Web Site Performance Optimization

Web site performance optimization is the process of using various tools and techniques to reduce the size of web pages in order to minimize the load time, utilizing the bandwidth. This is one of the most critical success factors of any web site or application. There are so many technologies introduced to optimize the web application in the development time including AJAX. This article will give you an introduction to optimize your web page even with lesser technical skills, using simple tools without altering its basic architecture.

Getting Started

Before you proceed you have to prepare the development environment. First you have to setup the tool required and identify the skills required to the process.

Tools

You will be using the latest version of Mozilla Firefox browser and YSlow add-on installed on it. Before you install YSlow you have to install Firebug add-on on Firefox.

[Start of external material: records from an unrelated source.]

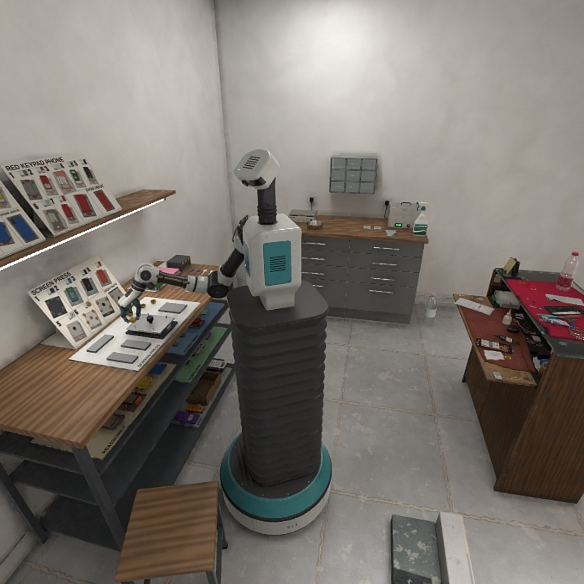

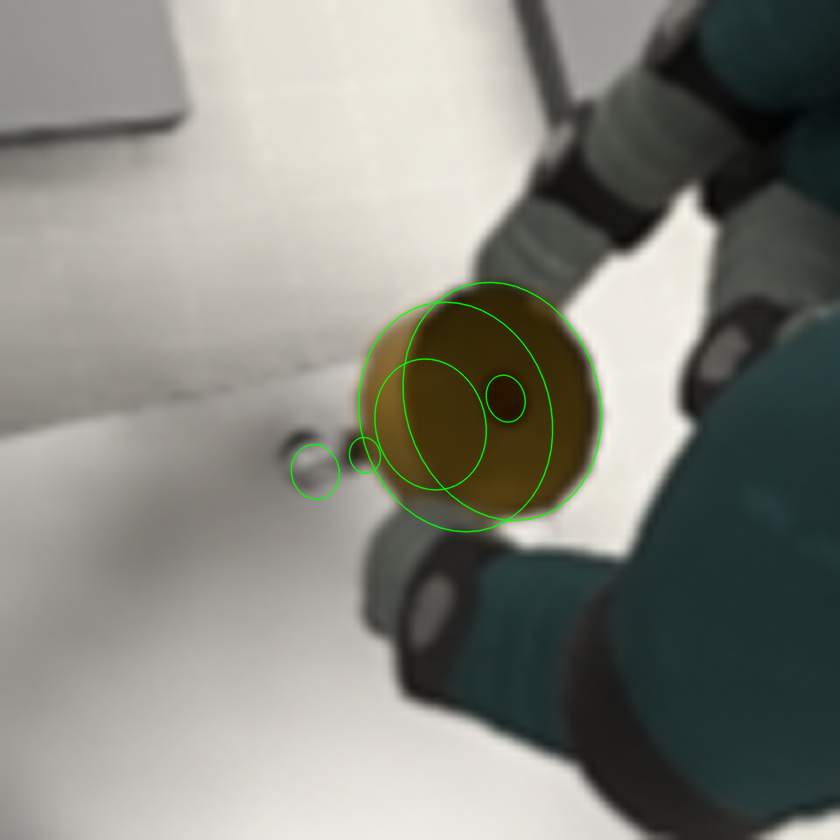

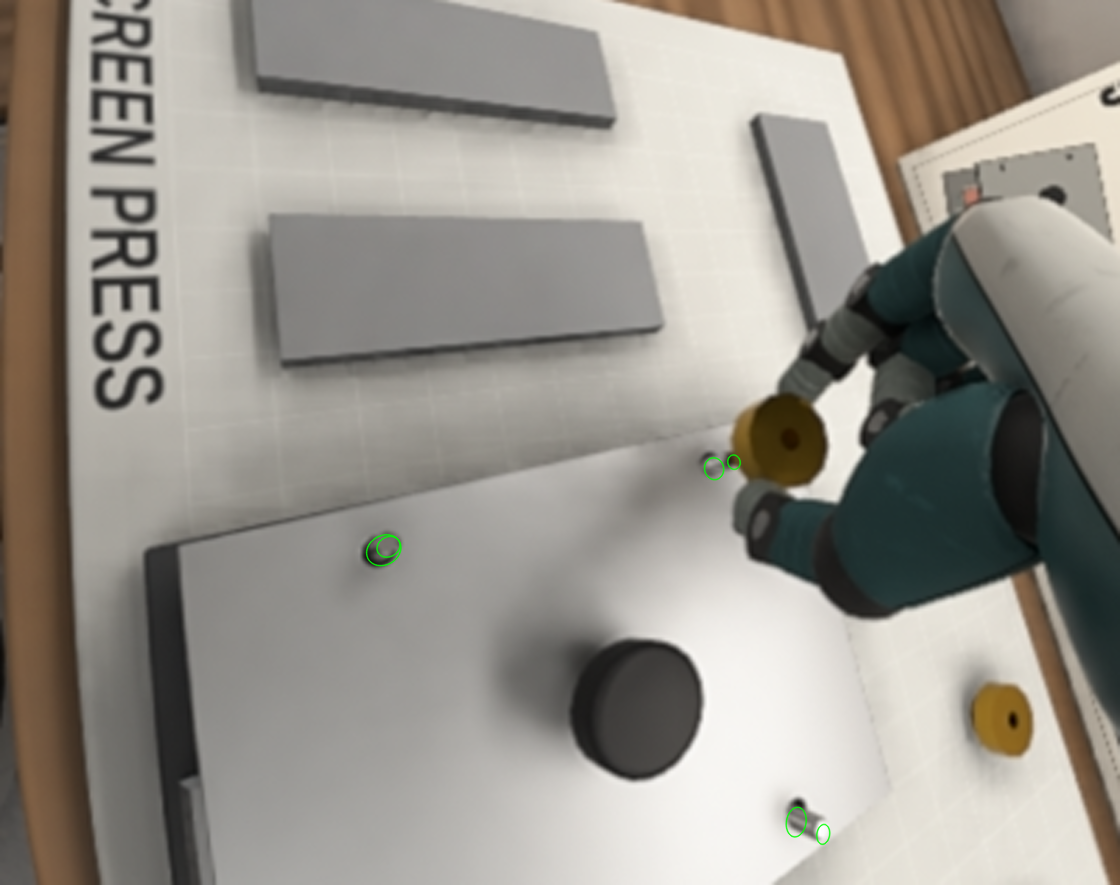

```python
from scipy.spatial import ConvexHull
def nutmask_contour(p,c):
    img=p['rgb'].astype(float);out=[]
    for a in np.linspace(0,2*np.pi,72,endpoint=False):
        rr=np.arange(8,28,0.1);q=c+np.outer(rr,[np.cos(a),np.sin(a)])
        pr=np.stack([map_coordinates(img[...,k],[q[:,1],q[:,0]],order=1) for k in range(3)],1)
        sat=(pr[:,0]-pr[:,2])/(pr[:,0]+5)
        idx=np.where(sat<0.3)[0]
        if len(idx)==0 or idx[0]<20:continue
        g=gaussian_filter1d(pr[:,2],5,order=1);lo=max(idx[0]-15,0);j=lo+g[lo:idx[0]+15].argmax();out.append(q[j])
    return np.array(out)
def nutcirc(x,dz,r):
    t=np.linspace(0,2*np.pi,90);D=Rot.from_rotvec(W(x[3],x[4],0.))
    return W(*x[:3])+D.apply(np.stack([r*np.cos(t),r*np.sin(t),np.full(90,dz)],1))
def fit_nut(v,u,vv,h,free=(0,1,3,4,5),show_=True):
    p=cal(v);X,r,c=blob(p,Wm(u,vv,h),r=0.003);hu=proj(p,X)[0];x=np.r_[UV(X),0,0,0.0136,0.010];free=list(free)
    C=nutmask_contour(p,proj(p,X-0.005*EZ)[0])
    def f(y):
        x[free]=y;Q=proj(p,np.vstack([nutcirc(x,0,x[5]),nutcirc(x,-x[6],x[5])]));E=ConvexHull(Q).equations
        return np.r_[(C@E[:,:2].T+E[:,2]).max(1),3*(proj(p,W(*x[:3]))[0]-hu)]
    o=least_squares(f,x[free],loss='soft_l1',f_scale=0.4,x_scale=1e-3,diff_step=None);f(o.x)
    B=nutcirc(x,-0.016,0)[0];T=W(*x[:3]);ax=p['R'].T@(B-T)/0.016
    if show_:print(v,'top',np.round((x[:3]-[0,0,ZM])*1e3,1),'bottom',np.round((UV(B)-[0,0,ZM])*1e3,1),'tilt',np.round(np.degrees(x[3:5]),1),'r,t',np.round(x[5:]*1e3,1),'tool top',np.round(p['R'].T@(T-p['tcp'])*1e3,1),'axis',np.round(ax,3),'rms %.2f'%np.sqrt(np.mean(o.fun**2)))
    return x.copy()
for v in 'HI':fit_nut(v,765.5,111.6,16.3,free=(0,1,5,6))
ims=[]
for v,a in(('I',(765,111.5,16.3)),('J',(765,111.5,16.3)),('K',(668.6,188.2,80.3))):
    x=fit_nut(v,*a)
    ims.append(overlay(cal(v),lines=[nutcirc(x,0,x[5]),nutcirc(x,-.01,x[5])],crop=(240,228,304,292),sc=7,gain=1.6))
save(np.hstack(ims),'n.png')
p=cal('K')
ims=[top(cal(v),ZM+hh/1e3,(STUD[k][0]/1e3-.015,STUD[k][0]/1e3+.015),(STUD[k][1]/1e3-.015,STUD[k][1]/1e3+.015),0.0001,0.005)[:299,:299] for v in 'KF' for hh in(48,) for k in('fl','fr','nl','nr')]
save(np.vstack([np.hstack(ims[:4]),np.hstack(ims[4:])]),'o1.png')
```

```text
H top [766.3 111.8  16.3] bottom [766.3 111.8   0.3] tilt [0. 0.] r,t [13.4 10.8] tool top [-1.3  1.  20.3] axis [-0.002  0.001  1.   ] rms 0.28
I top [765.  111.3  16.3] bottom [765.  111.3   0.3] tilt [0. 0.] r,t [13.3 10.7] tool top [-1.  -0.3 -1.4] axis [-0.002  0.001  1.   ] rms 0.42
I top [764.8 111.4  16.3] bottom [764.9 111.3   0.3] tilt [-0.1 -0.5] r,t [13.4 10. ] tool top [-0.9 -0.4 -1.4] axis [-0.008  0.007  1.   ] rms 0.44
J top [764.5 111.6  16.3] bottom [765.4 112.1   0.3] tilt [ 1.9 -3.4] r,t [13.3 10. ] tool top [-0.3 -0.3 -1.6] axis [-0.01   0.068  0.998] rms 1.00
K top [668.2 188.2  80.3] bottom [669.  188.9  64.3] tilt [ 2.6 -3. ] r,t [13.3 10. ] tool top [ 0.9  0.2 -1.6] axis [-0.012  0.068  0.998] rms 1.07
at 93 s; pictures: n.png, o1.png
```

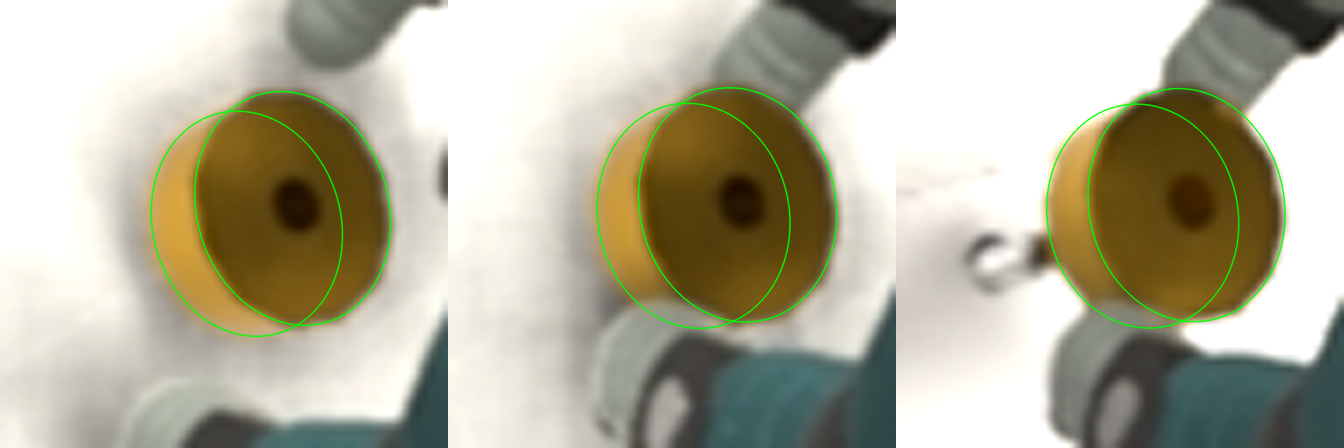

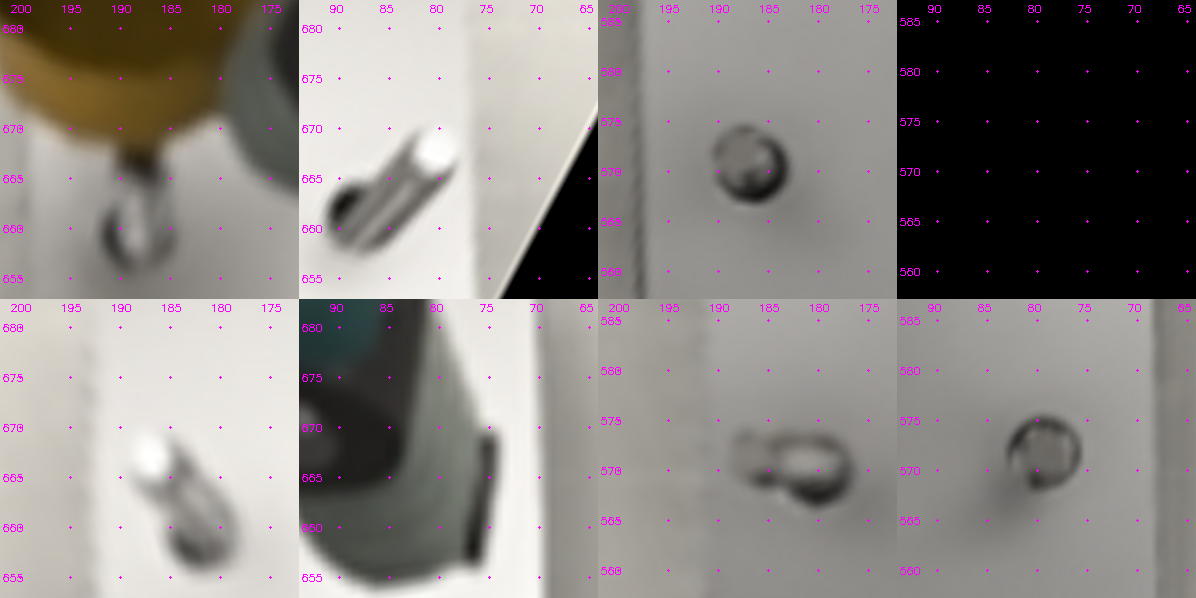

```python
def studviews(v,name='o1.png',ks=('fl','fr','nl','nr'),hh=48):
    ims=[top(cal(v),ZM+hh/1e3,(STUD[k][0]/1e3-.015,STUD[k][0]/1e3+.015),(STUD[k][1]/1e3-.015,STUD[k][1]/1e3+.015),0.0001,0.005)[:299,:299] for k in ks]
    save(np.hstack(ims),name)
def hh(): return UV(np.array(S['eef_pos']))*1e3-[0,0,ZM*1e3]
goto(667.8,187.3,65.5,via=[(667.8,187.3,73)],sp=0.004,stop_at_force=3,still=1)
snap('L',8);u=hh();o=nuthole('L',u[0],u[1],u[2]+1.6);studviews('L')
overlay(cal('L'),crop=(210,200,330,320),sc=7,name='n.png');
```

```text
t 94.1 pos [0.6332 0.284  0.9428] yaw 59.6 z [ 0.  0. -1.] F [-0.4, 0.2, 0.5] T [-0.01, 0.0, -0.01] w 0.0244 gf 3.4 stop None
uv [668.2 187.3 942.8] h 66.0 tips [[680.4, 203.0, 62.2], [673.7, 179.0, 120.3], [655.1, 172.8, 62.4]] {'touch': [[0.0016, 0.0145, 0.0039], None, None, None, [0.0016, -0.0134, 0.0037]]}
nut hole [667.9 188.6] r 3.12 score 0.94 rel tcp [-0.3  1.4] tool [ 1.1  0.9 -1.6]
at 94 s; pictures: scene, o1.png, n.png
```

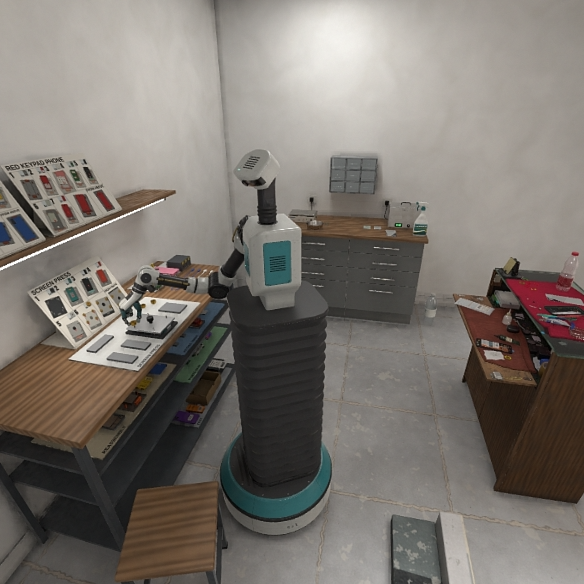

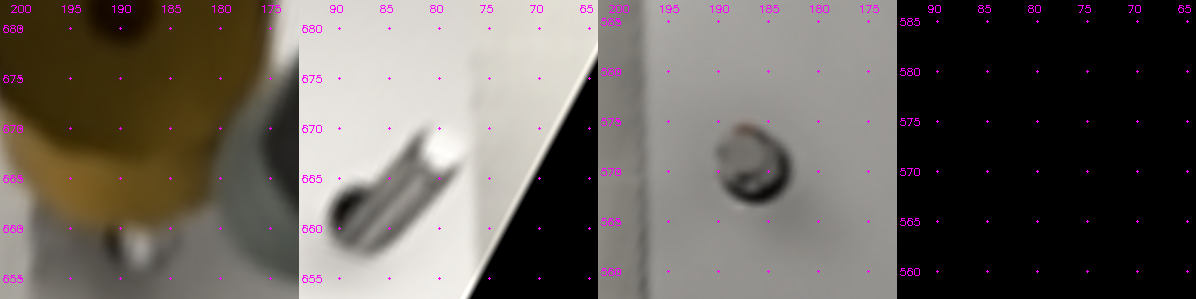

YSlow is an add-on for Firefox developed by Yahoo which can be used to identify the performance level of the web pages.

Knowledge And Skills

In order to optimize the performance of your page you have to have basic knowledge of HTML, JAVAScrip and CSS. But in this process you don’t have to alter any code which already written, yet you will have to re-structure them.

Analyze

As the first step you have to identify the current state of your web site. For that open your web page in Firefox and click the YSlow icon at the right bottom of the browser window. It will pop up another window and there you can click the “Grade” button. (Choose rule sets according to your web site) Once you click, it will display the performance grade of your web site along with the overall performance score. Furthermore down the window, it will display grade for each sub-section. In addition to that there will be another tab displaying the size of each component of your web page and another tab for statistics including caching state and HTTP requests. This will give you a basic over all idea about the current state of your web site and where the performance hits are. After that you can solve the identified problems one by one.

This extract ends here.